Act 2

 襲撃者は、動けるもう一台のトラックに物資を積み直し、そのトラックを乗ってきた小型車両にワイヤーでつなげて牽引する。積み荷のすべてはもっていけず、何割かはその場に投棄された。とくに弾薬は、もっていた銃器に規格が合わないものは必要ない。

 ようやっと挟まれた運転席から引きずり出されたシムスだったが、今度は小型車両のフレームに縛りつけられた。外装のない、フレームの露出した襲撃者の小型車両は、軽量化されて運動性能が見た目からも高そうだった。銃弾防御用の鉄板が運転席を保護するのみで、実用一点張りの戦闘車両だ。シムスのキャラバンの護衛車両より攻撃的な印象を受けた。

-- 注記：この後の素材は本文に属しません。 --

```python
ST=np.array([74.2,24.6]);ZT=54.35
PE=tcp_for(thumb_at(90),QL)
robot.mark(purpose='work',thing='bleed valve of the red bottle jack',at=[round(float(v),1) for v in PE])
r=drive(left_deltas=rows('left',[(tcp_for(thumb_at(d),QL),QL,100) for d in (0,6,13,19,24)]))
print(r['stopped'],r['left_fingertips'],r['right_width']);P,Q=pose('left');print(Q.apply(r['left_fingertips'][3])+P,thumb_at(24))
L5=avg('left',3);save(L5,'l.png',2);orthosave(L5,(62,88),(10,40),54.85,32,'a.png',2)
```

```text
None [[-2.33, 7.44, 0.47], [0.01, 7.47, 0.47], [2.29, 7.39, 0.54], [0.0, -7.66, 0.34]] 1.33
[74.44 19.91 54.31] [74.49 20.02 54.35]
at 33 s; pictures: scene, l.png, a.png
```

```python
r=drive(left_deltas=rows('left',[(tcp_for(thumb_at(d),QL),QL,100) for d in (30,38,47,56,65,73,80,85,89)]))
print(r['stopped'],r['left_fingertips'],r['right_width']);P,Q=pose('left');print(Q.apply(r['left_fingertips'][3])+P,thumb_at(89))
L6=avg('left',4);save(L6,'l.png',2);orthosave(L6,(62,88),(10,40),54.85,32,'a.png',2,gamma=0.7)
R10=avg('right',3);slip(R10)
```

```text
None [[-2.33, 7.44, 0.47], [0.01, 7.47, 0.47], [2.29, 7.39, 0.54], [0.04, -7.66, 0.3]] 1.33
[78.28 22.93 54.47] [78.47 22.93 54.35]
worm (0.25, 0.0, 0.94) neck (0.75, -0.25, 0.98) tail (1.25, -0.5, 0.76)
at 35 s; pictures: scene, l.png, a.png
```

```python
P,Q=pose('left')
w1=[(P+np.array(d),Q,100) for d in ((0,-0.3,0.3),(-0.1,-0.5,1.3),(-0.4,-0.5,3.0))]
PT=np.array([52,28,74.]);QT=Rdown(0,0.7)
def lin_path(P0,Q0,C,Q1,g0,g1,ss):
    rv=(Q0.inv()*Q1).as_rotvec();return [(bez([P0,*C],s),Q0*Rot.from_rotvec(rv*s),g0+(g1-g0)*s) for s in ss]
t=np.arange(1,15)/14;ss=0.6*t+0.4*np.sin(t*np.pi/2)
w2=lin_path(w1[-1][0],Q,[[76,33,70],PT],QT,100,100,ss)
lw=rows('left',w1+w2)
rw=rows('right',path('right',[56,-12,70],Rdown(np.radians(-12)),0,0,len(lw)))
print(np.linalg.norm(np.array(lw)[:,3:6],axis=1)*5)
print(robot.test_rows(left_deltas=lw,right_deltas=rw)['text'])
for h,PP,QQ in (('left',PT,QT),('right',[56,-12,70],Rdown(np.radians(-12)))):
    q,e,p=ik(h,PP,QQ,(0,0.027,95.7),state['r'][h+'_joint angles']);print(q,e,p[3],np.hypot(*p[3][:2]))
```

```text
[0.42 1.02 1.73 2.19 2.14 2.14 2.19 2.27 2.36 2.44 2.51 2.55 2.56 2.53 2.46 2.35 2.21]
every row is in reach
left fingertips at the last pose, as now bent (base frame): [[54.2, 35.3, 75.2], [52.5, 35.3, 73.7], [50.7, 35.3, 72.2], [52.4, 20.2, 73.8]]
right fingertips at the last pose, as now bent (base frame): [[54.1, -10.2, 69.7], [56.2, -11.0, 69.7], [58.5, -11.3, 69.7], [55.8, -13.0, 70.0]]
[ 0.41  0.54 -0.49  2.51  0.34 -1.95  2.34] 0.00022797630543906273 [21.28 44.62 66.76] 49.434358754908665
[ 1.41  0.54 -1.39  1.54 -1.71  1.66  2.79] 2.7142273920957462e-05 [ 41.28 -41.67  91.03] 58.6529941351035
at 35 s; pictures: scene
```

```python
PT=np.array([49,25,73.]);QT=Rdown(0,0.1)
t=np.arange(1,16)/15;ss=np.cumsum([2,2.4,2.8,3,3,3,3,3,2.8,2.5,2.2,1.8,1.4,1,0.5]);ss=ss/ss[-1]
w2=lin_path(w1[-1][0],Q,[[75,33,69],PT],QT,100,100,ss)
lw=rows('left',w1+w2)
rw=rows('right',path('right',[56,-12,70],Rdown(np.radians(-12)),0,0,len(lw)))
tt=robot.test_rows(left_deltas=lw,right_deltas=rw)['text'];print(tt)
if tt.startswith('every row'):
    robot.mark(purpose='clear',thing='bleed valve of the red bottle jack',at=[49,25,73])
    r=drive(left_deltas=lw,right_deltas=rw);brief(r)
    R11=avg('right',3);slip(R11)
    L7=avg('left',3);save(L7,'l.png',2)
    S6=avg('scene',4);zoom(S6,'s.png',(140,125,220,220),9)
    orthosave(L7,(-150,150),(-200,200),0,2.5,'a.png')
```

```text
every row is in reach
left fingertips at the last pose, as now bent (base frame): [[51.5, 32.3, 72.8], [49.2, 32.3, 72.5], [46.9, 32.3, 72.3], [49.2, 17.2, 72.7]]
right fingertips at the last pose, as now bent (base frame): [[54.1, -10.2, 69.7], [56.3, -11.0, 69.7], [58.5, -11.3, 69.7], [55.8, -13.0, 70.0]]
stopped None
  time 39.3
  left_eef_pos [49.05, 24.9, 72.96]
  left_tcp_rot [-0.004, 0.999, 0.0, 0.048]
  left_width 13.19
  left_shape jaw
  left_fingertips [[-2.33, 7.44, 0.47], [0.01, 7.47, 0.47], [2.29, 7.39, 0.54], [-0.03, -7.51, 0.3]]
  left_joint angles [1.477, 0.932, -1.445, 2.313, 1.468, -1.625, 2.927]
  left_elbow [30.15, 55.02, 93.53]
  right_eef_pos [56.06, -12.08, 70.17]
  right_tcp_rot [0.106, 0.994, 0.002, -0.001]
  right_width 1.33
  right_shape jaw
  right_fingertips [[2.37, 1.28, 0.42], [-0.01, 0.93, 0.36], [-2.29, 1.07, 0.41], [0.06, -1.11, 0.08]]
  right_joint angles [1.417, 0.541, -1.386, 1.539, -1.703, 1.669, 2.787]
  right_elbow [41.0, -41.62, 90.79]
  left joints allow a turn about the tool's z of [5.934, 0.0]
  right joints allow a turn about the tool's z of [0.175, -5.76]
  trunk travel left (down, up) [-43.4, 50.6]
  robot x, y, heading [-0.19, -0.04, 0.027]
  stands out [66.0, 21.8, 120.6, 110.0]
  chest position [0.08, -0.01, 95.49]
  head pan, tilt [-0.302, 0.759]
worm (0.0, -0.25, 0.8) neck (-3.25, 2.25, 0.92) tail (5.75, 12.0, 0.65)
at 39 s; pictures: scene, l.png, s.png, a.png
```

 シムスは、強烈な陽の光をさえぎるにはほとんど役に立たない、申し訳程度に張られたテントの下で、身動きのできない状態に置かれていた。襲撃者はシムスの扱いには頓着しなかった。テントにしても、懇願してようやく設置してくれた。まるでシムスが弱って死んでしまおうがかまわないような態度であった。水場への手がかりだから大事に扱おうなどと気遣う素振りはまったくない。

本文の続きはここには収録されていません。